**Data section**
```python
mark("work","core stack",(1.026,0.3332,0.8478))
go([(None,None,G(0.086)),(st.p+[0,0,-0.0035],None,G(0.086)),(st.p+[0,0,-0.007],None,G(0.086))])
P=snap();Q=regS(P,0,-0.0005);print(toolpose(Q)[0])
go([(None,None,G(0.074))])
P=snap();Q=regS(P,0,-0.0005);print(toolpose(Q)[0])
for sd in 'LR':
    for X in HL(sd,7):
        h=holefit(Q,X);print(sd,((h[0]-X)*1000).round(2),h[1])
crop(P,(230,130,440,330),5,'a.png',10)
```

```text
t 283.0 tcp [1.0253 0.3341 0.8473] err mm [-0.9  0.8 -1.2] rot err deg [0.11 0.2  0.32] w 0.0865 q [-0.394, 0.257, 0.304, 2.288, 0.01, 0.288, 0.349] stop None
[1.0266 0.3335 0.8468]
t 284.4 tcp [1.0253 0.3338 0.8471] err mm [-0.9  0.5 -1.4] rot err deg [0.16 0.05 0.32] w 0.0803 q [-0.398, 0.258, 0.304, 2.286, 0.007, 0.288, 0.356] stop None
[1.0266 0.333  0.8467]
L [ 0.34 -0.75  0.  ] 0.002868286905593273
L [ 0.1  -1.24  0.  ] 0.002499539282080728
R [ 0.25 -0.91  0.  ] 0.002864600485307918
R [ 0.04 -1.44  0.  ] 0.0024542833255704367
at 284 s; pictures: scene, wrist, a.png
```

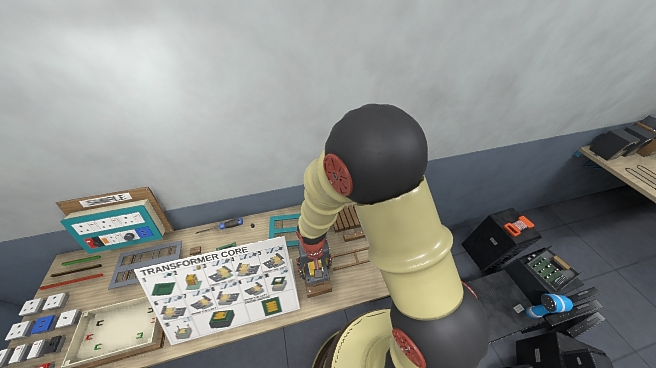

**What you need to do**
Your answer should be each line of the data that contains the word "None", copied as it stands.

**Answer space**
go([(None,None,G(0.086)),(st.p+[0,0,-0.0035],None,G(0.086)),(st.p+[0,0,-0.007],None,G(0.086))])
go([(None,None,G(0.074))])
t 283.0 tcp [1.0253 0.3341 0.8473] err mm [-0.9  0.8 -1.2] rot err deg [0.11 0.2  0.32] w 0.0865 q [-0.394, 0.257, 0.304, 2.288, 0.01, 0.288, 0.349] stop None
t 284.4 tcp [1.0253 0.3338 0.8471] err mm [-0.9  0.5 -1.4] rot err deg [0.16 0.05 0.32] w 0.0803 q [-0.398, 0.258, 0.304, 2.286, 0.007, 0.288, 0.356] stop None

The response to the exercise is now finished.